Affiliate marketing ya da bizim bildiğimiz deyimiyle satış ortaklığı, internet dünyasının nimetlerinden biri aslında. Hani blogun var ya, işte orda bir ürünün reklamını yapıyorsun. Eline mouse'u alıp tıkladığında yönlendirildiği sitenin alışveriş kısmına geçiyor okuyucun. Adam ordan alışveriş yaptı mı, tık senin hazine de. Ne kadar çok tıklama, o kadar çok kâr demek bu işte. Ama boşuna sevinme, bu iş öyle ağız tadıyla yemek yemen gibi değil. Adamın ürününün ne olduğunu, kime hitap ettiğini, hangi mecrada hangi kafaların dolaştığını iyi bilmek lazım. Yoksa hem uğraş döner boşa, hem de içerikteki kalite düşer. Bu yüzden bu işi yaparken kılı kırk yarmak gerekiyor. İyi yönlendirme yapmadan önce iyi bir strateji bellemek lazım ki herkes mutlu olsun. Yani öyle aklınca bişeyler karalamakla olmuyor bu işler, derinlemesine düşünüp, iyi analiz ettikten sonra harekete geçmek lazım.
Affiliate marketing mi? Hmm, tamam da anlatayım. Bildiğin kendi blogun var ya, oraya başka birinin ürününün reklamını koyuyorsun. Gelip üründen alan olursa, sen de bir pay alıyorsun işte. Ama önce bloguna güzel bir takipçi kitlesi oluşturman lazım ki, satış yapabilesin. Hem sen kazanıyorsun bu işten, hem de ürünü satanlar. Hem de alıcılar, ihtiyacı olan ürünü sende buluyor. Ancak dikkat et tabii, yanlış bir anlaşma yaparsan, başına bela açarsın. Teknikleri öğrenmen ve doğru pazarlık yapman şart.

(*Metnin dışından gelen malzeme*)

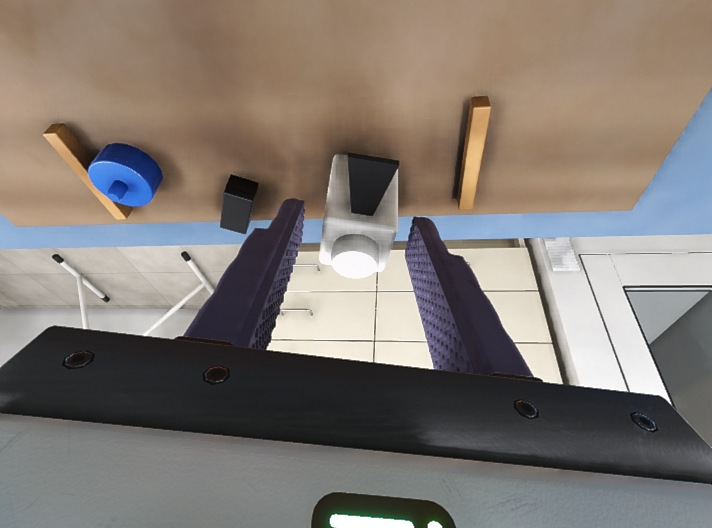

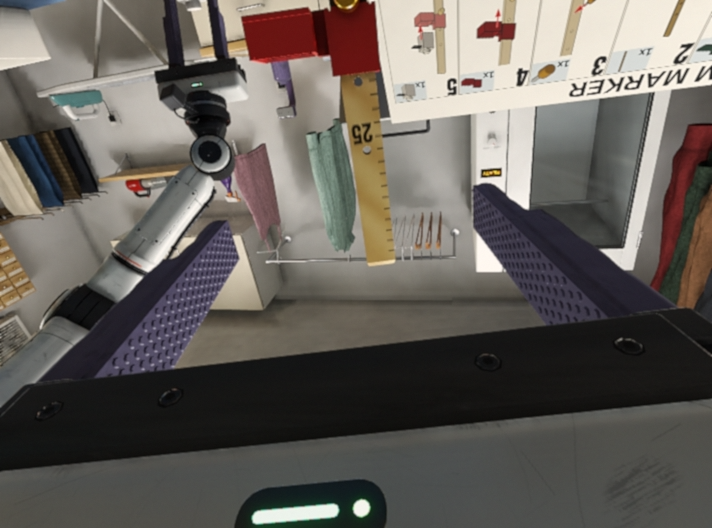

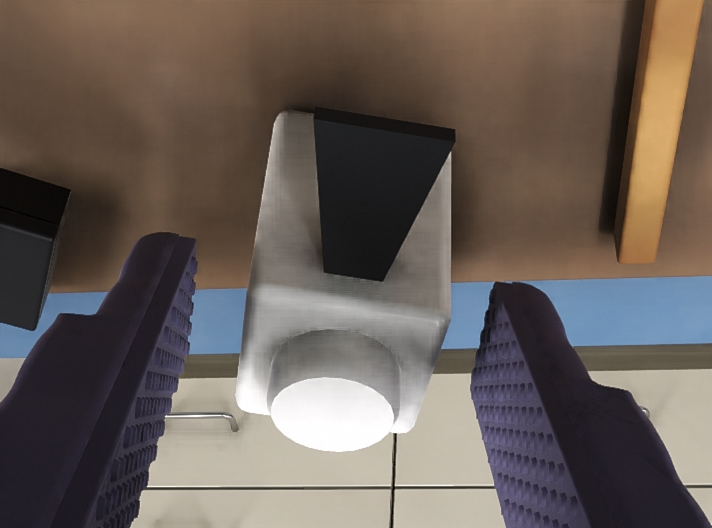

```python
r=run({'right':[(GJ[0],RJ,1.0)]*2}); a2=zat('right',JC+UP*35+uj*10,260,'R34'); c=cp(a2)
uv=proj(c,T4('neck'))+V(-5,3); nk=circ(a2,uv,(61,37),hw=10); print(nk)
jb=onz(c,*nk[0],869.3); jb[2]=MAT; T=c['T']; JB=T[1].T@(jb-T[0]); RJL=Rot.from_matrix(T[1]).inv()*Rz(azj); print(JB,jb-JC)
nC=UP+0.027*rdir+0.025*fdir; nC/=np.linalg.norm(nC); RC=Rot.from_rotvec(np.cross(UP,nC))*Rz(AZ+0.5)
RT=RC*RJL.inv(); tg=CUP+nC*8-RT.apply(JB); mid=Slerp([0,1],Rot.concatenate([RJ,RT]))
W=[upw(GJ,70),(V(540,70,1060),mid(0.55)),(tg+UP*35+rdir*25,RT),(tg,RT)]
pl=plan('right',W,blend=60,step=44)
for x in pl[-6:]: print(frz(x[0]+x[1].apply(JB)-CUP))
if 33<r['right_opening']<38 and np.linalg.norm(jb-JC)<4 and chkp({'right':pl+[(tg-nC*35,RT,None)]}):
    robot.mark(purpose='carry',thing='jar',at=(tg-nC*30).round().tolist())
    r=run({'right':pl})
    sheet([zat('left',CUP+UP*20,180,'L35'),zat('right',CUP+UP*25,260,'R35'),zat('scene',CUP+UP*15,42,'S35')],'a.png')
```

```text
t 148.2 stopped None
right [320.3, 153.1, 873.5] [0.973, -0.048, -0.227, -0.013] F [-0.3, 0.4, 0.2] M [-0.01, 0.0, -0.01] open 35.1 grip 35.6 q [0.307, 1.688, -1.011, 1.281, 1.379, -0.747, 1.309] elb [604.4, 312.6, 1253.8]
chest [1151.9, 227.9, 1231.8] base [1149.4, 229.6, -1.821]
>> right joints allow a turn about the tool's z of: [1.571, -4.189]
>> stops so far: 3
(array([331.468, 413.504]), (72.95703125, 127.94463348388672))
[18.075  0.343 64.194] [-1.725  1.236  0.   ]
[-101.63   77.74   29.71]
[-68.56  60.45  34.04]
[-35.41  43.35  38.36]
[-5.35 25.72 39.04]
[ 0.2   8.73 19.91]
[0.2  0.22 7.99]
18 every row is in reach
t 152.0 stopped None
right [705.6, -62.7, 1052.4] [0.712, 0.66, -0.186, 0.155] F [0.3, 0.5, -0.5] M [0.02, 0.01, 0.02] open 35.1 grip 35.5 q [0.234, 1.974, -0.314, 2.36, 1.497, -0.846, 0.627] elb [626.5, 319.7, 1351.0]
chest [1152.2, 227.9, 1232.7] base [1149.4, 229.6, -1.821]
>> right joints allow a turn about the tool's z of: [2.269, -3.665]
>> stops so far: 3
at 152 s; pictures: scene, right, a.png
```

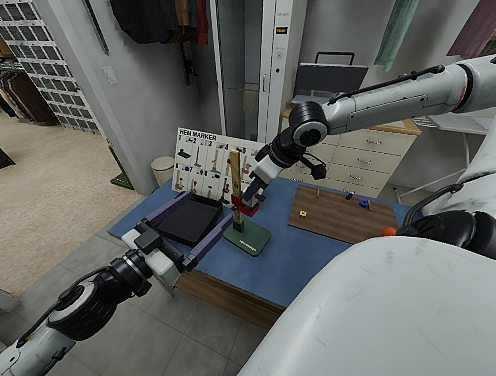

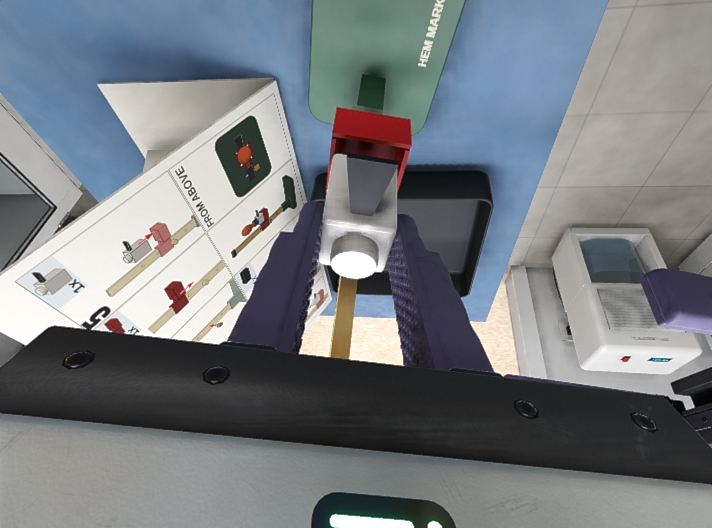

Affiliate marketing dediğin tam bir dört dörtlük pazarlık oyunu işte. Kıstası senin blogunda ne kadar halk geziniyor, oradan sana ve satıcıya müşteri çıkıyor mu çıkmıyor mu. Bu işte en önemlisi allak bullak olmamak, hani derler ya bir musibet bin nasihatten iyidir diye...
Affiliate marketing dedikleri şey, senin eli kâğıdı düzgün olup, para kazanmanın yollarını arayan dayılara sunduğun bir hizmet. Yani senin ürünün var, benim siteyim var. Hayırdır sana, ne olacak? Hem akıllıca bir yol, hem memleket ekonomisine katkı sağlar. Ama dikkat edin ha, işi bilenle anlaşın, her yiğidin yoğurt yiyişi farklıdır.
Affiliate marketing, yani satış ortaklığı, zurnanın son deliği gibi işlerden. Blogun varsa, adamın ürününü eklersin bela olur gibi. Sonra halk gelip bunu alırsa, sende adamdan payını alırsın. Ama bu işler miskinlikle olmaz, iyi bir site açıp halkı çekecek yazılar yazman ve trendleri takip etmen gerek. İşler yolunda giderse, herkes bu işten karlı çıkar. Ancak dikkatli ol, çünkü bu işlerde tuzak çok.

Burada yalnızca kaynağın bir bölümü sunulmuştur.